В конце концов, они сами нас и породили.
На языке киноманов Последней Девушкой называют единственную женщину, оставшуюся в живых в конце фильма ужасов. Мне, по крайней мере, объясняли так. Я никогда, даже до событий в «Сосновом коттедже», не любила смотреть все эти кинострашилки из-за всей этой искусственной крови, пластмассовых ножей и персонажей, которые вели себя так глупо, что я, хоть и чувствуя себя виноватой, думала, что они заслужили смерть.
Вот только случившееся с нами не было фильмом. Это была реальная жизнь. Наша жизнь. Кровь была настоящей. Ножи – стальными и кошмарно острыми. А те, кого убивали, уж точно этого не заслуживали.
Но нам каким-то образом удалось громче закричать, быстрее побежать или дать более достойный отпор. Мы выжили.
Не знаю, кто первым использовал это прозвище в отношении Лайзы Милнер. Скорее всего, какая-нибудь газетенка на Среднем Западе, в тех краях, где она жила. Очередной репортер решил проявить креативный подход при описании убийств в студенческом женском клубе и придумал этот ярлык. Он стал популярен только потому, что случайно оказался достаточно жутким, чтобы его подхватил Интернет. На него набросились все эти недавно созданные новостные сайты, жаждущие внимания читателей. Не желая выпасть из тренда, их примеру последовали и печатные СМИ. Сначала таблоиды, потом газеты посолиднее и, наконец, журналы.
Трансформация завершилась буквально за несколько дней. Лайза Милнер теперь была не просто выжившей жертвой резни. Она превратилась в Последнюю Девушку – сошедшую прямо с экрана героиню фильма ужасов.

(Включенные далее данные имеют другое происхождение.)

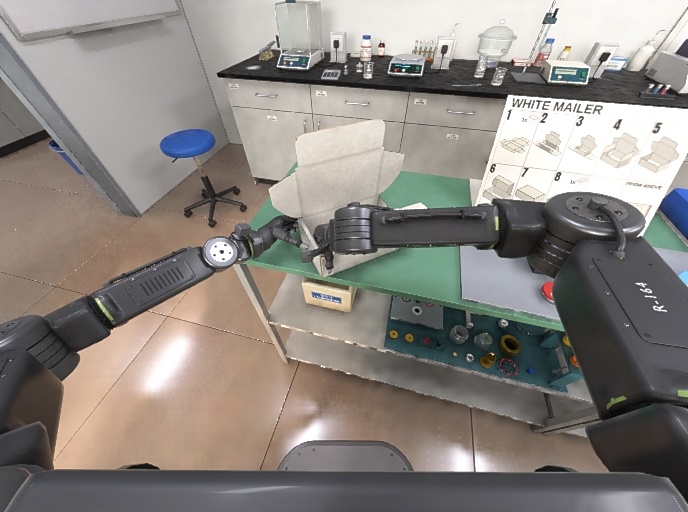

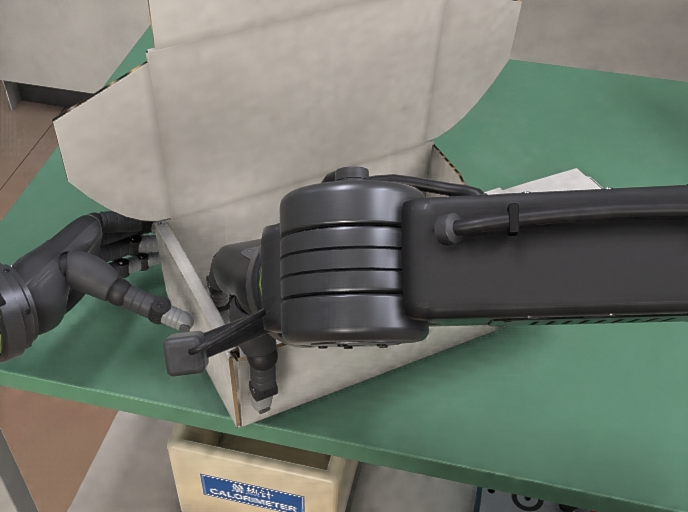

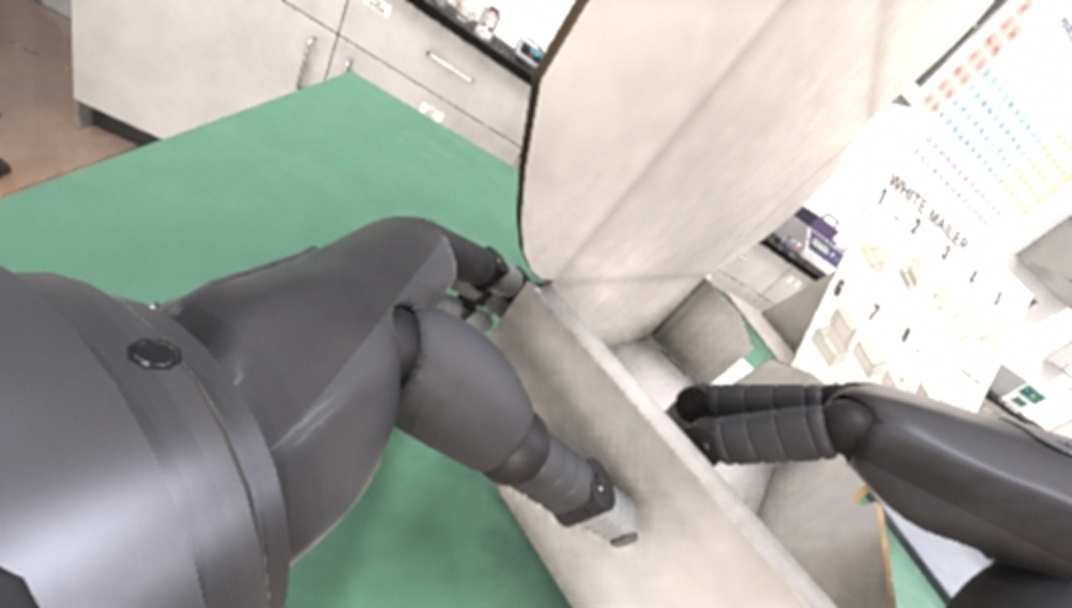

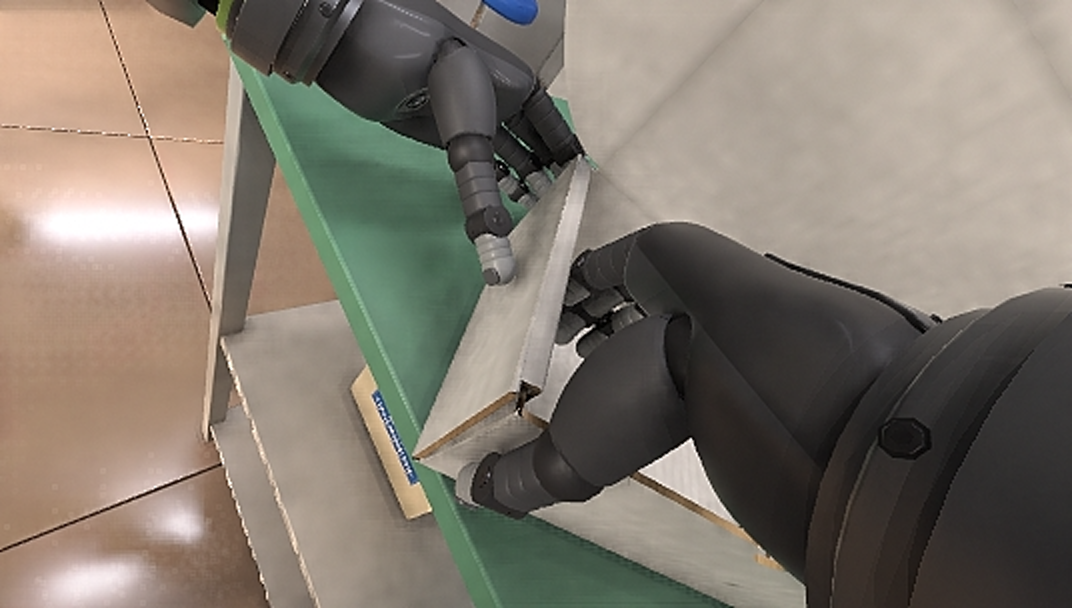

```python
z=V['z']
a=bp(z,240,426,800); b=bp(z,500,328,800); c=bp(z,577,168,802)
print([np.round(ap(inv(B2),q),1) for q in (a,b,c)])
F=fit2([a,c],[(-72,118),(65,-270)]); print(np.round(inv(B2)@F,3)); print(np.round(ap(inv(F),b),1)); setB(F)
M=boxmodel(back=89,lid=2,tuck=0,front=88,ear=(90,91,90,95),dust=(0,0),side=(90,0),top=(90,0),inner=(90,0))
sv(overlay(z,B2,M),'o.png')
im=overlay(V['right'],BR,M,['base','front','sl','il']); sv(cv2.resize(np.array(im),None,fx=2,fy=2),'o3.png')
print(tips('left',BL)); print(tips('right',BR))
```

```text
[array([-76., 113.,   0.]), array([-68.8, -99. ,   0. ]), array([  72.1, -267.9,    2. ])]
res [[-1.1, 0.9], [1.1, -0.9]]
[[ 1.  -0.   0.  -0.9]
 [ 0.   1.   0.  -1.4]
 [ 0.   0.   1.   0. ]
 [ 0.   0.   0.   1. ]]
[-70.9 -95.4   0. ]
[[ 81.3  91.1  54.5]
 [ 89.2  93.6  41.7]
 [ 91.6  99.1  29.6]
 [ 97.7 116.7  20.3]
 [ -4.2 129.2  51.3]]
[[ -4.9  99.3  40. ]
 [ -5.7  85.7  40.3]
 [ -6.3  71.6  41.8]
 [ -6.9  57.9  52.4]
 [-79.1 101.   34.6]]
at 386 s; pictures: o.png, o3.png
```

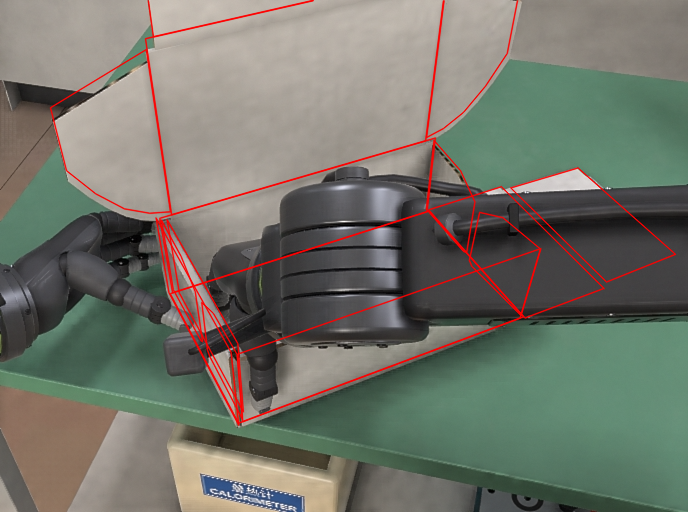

Четыре года спустя это случилось с Самантой Бойд, а еще через восемь лет – со мной. И хотя за истекшее время происходили и другие убийства с большим количеством жертв, ни одно из них не привлекло к себе такого внимания, как наши. Мы были теми, кому в силу тех или иных причин посчастливилось выжить там, где все остальные умерли. Прелестные девушки в крови. И поэтому к каждой из нас по очереди относились как к редкой экзотической диковинке. Как к прекрасной птице, которая лишь раз в десять лет простирает свои яркие крылья. Или к цветку, воняющему, как протухшее мясо.